Minyak kelapa sawit atau CPO (Crude Palm Oil) yang termasuk komoditas di dalam EUDDR pun merupakan salah satu penghasilan ekspor terbesar bagi Indonesia. Sebelum munculnya peraturan dari Uni Eropa terkait deforestasi, pemerintah Indonesia juga sempat memberlakukan moratorium sawit. Regulasi tersebut menghentikan pemberian izin untuk pembukaan hutan yang hendak dijadikan lahan perkebunan sawit baru. Hal itu juga disebut sebagai usaha untuk mencegah deforestasi dan degradasi hutan. Di bawah rezim Joko Widodo, Indonesia juga telah menghasilkan beragam kebijakan terkait tata kelola hutan berkelanjutan, serta perdagangan hasil hutan.

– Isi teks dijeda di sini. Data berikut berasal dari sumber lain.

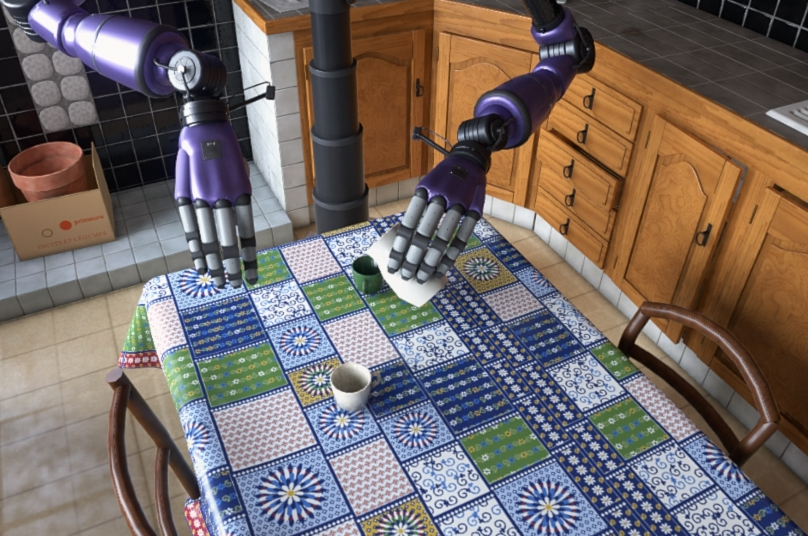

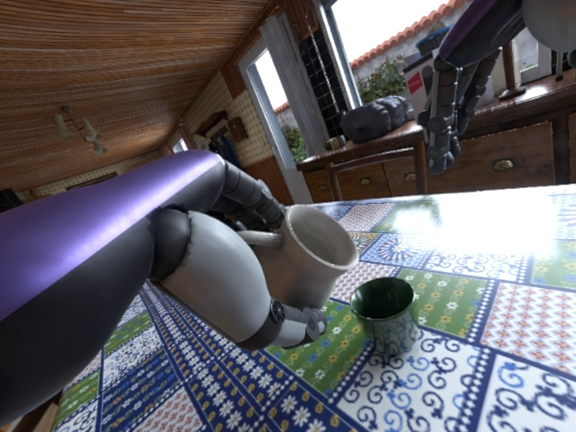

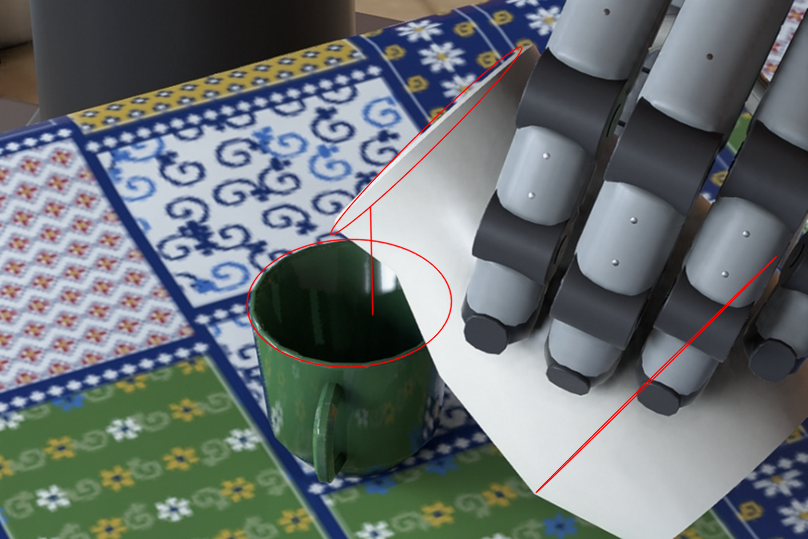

Di sisi lain, tanggapan dari komunitas berbasis lingkungan seperti Greenpeace tentu sedikit berbeda dengan pemerintah Indonesia. Greenpeace Indonesia justru menghimbau pemerintah RI untuk tidak beranggapan bahwa regulasi Uni Eropa akan berujung diskriminatif. Organisasi lingkungan internasional ini menilai bahwa Peraturan Uji Tuntas atau EUDDR Uni Eropa selaras dengan komitmen pemerintah RI, yakni untuk menekan tingkat deforestasi di Indonesia. Regulasi dari Uni Eropa ini justru dianggap akan mampu membantu para petani sawit, terutama petani yang telah mengimplementasikan praktik minyak sawit berkelanjutan. Tentu dengan syarat bahwa Uni Eropa harus mempererat interaksi dan kerja sama dengan petani-petani tersebut, sehingga mereka mampu memenuhi pernyataan uji tuntas.

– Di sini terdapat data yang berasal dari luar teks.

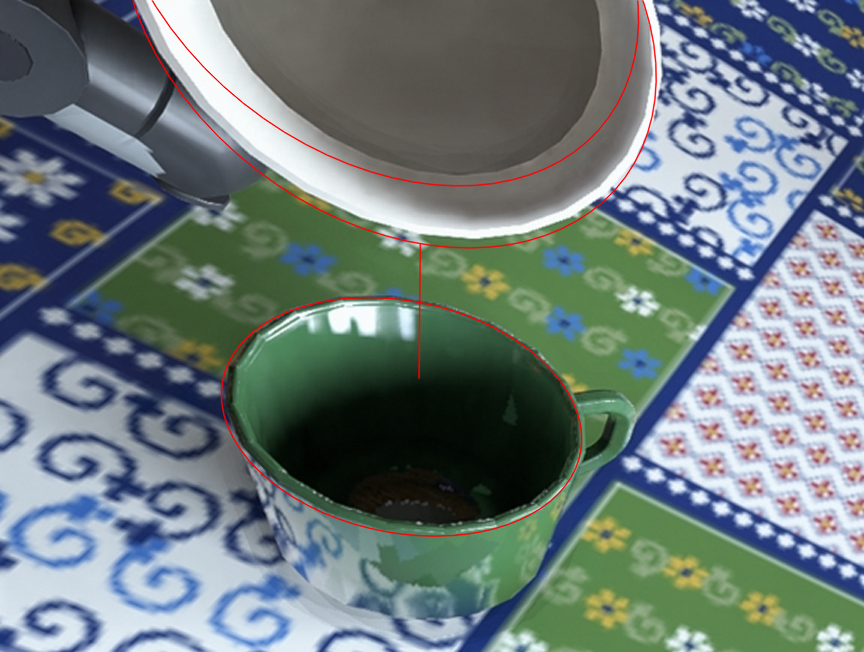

Begitu juga reaksi tak terduga yang datang dari komunitas petani sawit nasional, mereka justru menanggapi dengan baik regulasi Uni Eropa terkait deforestasi. Petani kelapa sawit tanah air pun berbondong-bondong melakukan sertifikasi RSPO (Roundtable Sustainable Palm Oil). Mereka beranggapan bahwa dengan regulasi deforestasi dan sertifikasi RSPO, maka produk mereka akan lebih dipercaya dan tidak diragukan di lingkup internasional.

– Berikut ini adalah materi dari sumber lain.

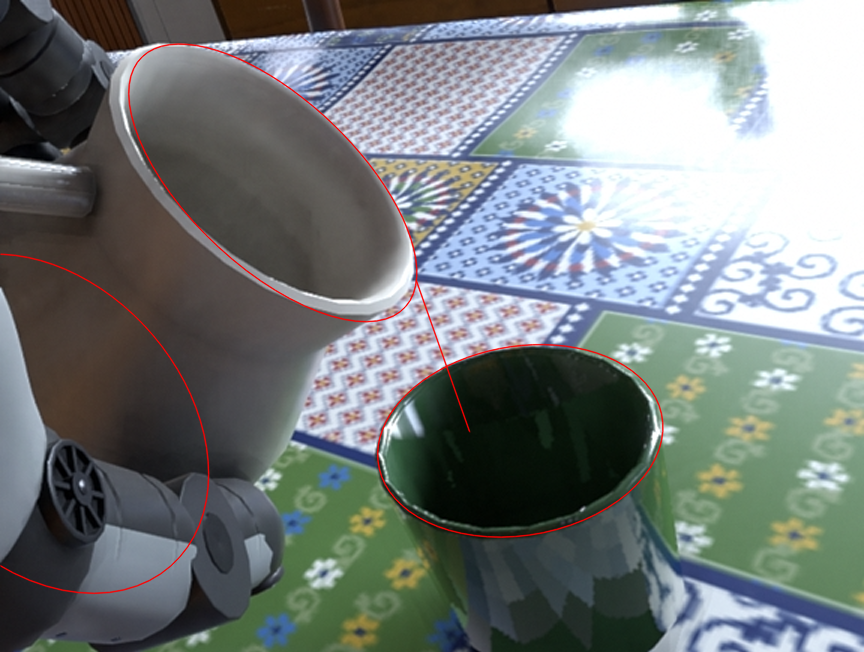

Berbagai respon yang dituai dari regulasi tentang larangan deforestasi ini mengisyaratkan bahwa, keterkaitan ekonomi dan politik sejatinya memang  cukup kuat. Kebijakan Eropa untuk memberlakukan EUDDR memang lumrah mendapat beragam tanggapan. Indonesia sebagai negara berkembang pun patut waspada terhadap regulasi-regulasi yang berpotensi mendiskriminasi. Sebagaimana teori dependency yang hadir untuk menggambarkan bahwa negara core tidak akan membiarkan negara periphery menjadi lebih kuat dan maju. Namun, tidak dapat disangkal juga bahwa dengan situasi bumi yang semakin memprihatinkan, maka tingkat kepedulian manusia terhadap lingkungan alam juga harus turut ditingkatkan.
Seharusnya, kelestarian lingkungan hidup bisa berjalan sejajar dengan kepentingan ekonomi. Sebab keduanya sama penting, kondisi lingkungan hidup juga dapat mempengaruhi kualitas ekonomi. Bukan tentang satu atau dua hari ke depan, tetapi untuk masa yang panjang. Negara yang menerapkan regulasi dengan risiko, seperti halnya regulasi terkait deforestasi dari Uni Eropa ini sebaiknya menampakkan komitmen dan juga transparansinya. Sehingga dapat memberikan kepastian dan kepercayaan penuh bagi masyarakat internasional. Sebagai pengamat dunia internasional, masyarakat juga diharapkan mampu menilai sebuah permasalahan tidak hanya melalui satu sisi saja. Dan semoga, hadirnya tulisan ini dapat menjadi bahan pengingat untuk membantu mewujudkan hal tersebut.